Broken Asteroid
This artist's concept shows a broken-up asteroid. NASA/JPL-Caltech

An asteroid roughly the size of a sports stadium passed Earth by in the first week of March, traveling at a speed of about 4 miles a second at a distance almost four time that is between our planet and the moon. While that may seem pretty far away, NASA classifies any asteroid larger than 150 meters (about 490 feet) across and within 7.5 million kilometers (4.6 million miles) from Earth to be potentially hazardous.

There are two different approaches researchers have taken to deal with the scenario of an asteroid which is headed on a crash-course with Earth. One is to hit the asteroid with the aim of changing its trajectory, so it avoids our home planet completely. The other is to hit it much harder, say with a nuclear device, and blow it up into pieces that would either take a different course or would burn up in Earth’s atmosphere, and would therefore cause no harm.

Russian scientists simulated the second scenario in a laboratory, using lasers and models of asteroids they made. Researchers from Rosatom, Russia’s State Atomic Energy Corporation, and physicists from the Moscow Institute of Physics and Technology (MIPT) came together to evaluate the criteria for destroying asteroids, “such as the explosion energy needed to eliminate a dangerous object on a collision course with Earth.”

The researchers designed their model asteroids based on data from a meteorite that survived the Chelyabinsk explosion in February 2013 and landed inside the nearby Lake Chebarkul. The fragment was recovered from the lake’s bottom and analyzed, and researchers created model asteroids of various shapes using a combination of various physical processes, such as heating, compression and sedimentation, to mimic natural formation.

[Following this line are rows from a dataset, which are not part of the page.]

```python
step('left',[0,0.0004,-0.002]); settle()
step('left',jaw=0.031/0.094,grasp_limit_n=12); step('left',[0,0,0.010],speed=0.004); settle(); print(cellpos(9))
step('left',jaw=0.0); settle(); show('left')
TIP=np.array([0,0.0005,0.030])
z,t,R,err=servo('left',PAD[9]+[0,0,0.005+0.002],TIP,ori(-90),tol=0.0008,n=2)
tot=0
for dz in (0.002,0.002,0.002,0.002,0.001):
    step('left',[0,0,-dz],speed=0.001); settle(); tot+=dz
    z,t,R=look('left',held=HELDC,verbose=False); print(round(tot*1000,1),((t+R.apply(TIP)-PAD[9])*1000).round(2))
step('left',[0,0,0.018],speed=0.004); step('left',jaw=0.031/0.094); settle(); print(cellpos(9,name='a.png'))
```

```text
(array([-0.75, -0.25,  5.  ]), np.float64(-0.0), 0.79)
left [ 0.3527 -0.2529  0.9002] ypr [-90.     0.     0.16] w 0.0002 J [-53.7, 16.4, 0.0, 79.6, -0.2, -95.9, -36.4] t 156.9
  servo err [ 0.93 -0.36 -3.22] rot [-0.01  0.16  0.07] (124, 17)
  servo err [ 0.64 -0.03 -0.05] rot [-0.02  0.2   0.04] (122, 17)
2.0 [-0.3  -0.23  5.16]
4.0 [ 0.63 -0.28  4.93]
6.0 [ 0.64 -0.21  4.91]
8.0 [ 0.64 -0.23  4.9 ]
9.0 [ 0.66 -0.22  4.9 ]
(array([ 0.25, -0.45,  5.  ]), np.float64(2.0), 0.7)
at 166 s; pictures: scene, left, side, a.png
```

It was found that to destroy a 200-meter asteroid, as much energy as produced by 3 megatons of TNT would be needed, which could be achieved using most nuclear warheads in existence today. By firing lasers at pre-built cavities in the model asteroids, researchers also surmised that less energy was needed to destroy asteroids if the bomb was buried within their surfaces. A succession of small explosions was seen to provide no advantage over a single large explosion.

“By accumulating coefficients and dependencies for asteroids of different types, we enable rapid modeling of the explosion so that the destruction criteria can be calculated promptly. At the moment, there are no asteroid threats, so our team has the time to perfect this technique for use later in preventing a planetary disaster,” Vladimir Yufa, an associate professor at MIPT who coauthored a research paper on the subject, said in a statement Tuesday.

Laser Asteroid
An artist illustration showing the destruction of an asteroid using a laser fired from Earth. Elena Khavina, MIPT Press Office

“We’re also looking into the possibility of deflecting an asteroid without destroying it and hope for international engagement,” he added.

The conclusions of the study hold validity only for similar-sized asteroids as the one responsible for the Chelyabinsk explosion, and they would also have to enter Earth’s atmosphere at a similar angle, with their fragments following similar trajectories, the researchers clarified. They plan to experiment on asteroid models with different compositions.

An English version of the research paper will be published in the upcoming issue of the Journal of Experimental and Theoretical Physics.

Asteroids can be as small as a few meters across, but can also be several hundred kilometers in size, and can travel up to five times faster than the one that flew by Earth on March 7. The NASA classification is designed to err on the side of caution, because if an asteroid were to hit Earth, the devastation caused would be immense, like the Cretaceous-Paleogene mass extinction event 66 million years ago. At the time, an object from space, thought to be about 10 to 15 kilometers across, struck our planet and caused the sudden extinction of 75 percent of all plant and animal species on land and in water.

NASA is also working on a spacecraft — the Hypervelocity Asteroid Mitigation Mission for Emergency Response (HAMMER) — which would be designed for the purpose of tackling an Earth-bound asteroid. Its bulk would either send a small asteroid on a different trajectory, or in the case of a bigger one, it would be fitted with a nuclear weapon that would do its job (hopefully, for everyone alive at the time) with a bang.